Commentaire • 0
Sur la décision
| Référence : | CA Douai, ch. 1 sect. 1, 20 nov. 2025, n° 25/00141 |
|---|---|
| Juridiction : | Cour d'appel de Douai |
| Numéro(s) : | 25/00141 |
| Importance : | Inédit |
| Décision précédente : | Tribunal de grande instance de Lille, 29 novembre 2024 |
| Dispositif : | Autre |
| Date de dernière mise à jour : | 3 décembre 2025 |
| Lire la décision sur le site de la juridiction |
Texte intégral
République Française
Au nom du Peuple Français
COUR D’APPEL DE DOUAI
CHAMBRE 1 SECTION 1
ORDONNANCE DU 20/11/2025
*
* *
MINUTE ÉLECTRONIQUE :
N° RG 25/00141 – N° Portalis DBVT-V-B7J-V6ZH
Jugement du tribunal judiciaire de Lille du 29 novembre 2024
APPELANT
Monsieur [O] [J]
né le 04 février 1984 à [Localité 3] (Algérie)
demeurant [Adresse 1]
[Localité 2]
représenté par Me Emmanuelle Lequien, avocat au barreau de Lille, avocat constitué.
INTIMÉ
M. le procureur général
Représenté par Madame Dorothée Coudevylle, substitute générale
MAGISTRAT DE LA MISE EN ETAT : Hélène Billières
GREFFIER : Delphine Verhaeghe
DÉBATS : à l’audience du 16 septembre 2025
ORDONNANCE prononcée par mise à disposition au greffe le 20 novembre 2025
***
M. [O] [J] a interjeté appel le 10 janvier 2025, en intimant M. le procureur général près la cour d’appel de Douai, d’un jugement du tribunal judiciaire de Lille du 29 novembre 2024 qui a dit qu’il n’était pas de nationalité française, l’a débouté de ses demandes, a ordonné la mention prévue par l’article 28 du code civil et l’a condamné aux dépens.
Il a remis ses conclusions d’appelant au greffe de la cour le 12 mars 2025.
***
Par des conclusions d’incident remises le 15 mai 2025, M. le procureur général près la cour d’appel de Douai demande au magistrat de la cour chargé de la mise en état de prononcer la caducité de la déclaration d’appel, faute pour M. [O] [J] de lui avoir notifié ses conclusions dans le délai imparti à cet effet par les articles 908 et 911 du code de procédure civile.

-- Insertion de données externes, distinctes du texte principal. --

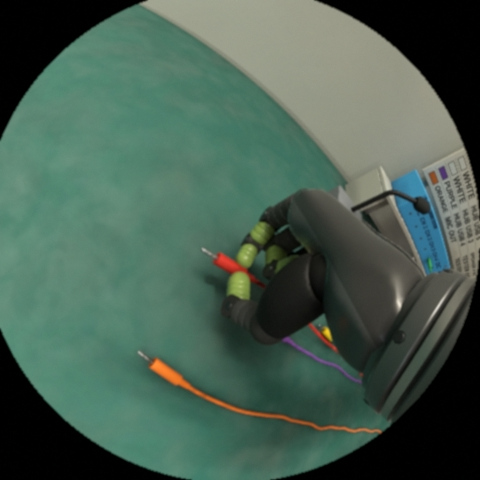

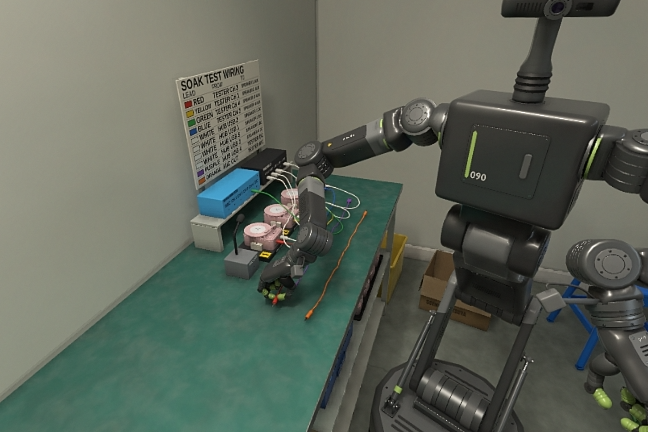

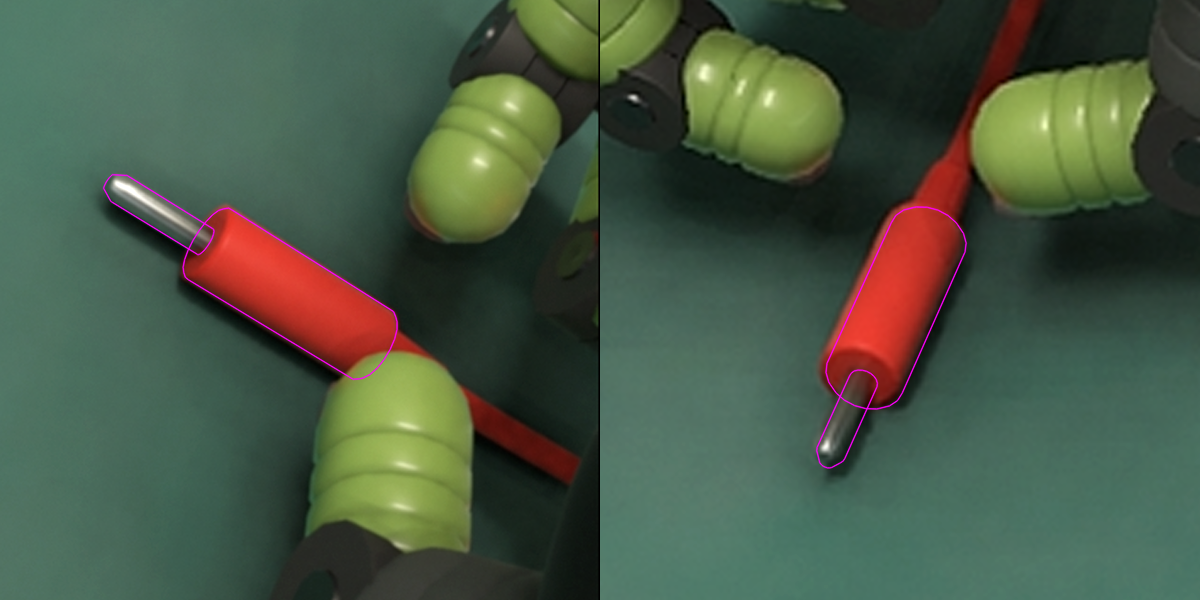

Il demande à titre subsidiaire que lui soit accordé une prolongation du délai pour conclure à hauteur de trois mois à compter de ces écritures.

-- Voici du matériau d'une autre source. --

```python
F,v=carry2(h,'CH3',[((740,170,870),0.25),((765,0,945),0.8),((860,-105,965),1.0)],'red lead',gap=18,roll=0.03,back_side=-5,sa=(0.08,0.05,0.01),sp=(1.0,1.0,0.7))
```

Dans ses conclusions en réponse remises le 12 septembre 2025, M. [O] [J], se fondant sur les dispositions de l’article 911 in fine du code de procédure civile, demande au conseiller de la mise en état de :
débouter M. le procureur général près la cour d’appel de Douai de ses conclusions d’incident du 15 mai 2025 tendant à la caducité de l’appel ;
accorder à ce dernier un délai pour conclure en réponse ;
dire la procédure régulière et son appel recevable ;
dire bien appelé mal jugé ;
infirmer le jugement n°22/03761 de la 1ère chambre du tribunal judiciaire de Lille du 29 novembre 2024 en toutes ses dispositions ;
dire et juger qu’il est de nationalité française ;
ordonner l’enregistrement de sa déclaration de nationalité sur le fondement de l’article 21-2 du code civil ;
dire qu’il est français comme étant conjoint d’une ressortissante française depuis plus de quatre ans, par déclaration du 10 mars 2020 ;
ordonner que lui soit délivré un certificat de nationalité française ;
ordonner les mentions prévues à l’article 28 du code civil ;
condamner l’Etat au paiement d’une somme de 2 400 euros au titre de l’article 700 du code de procédure civile ;
mettre les dépens à la charge du Trésor Public.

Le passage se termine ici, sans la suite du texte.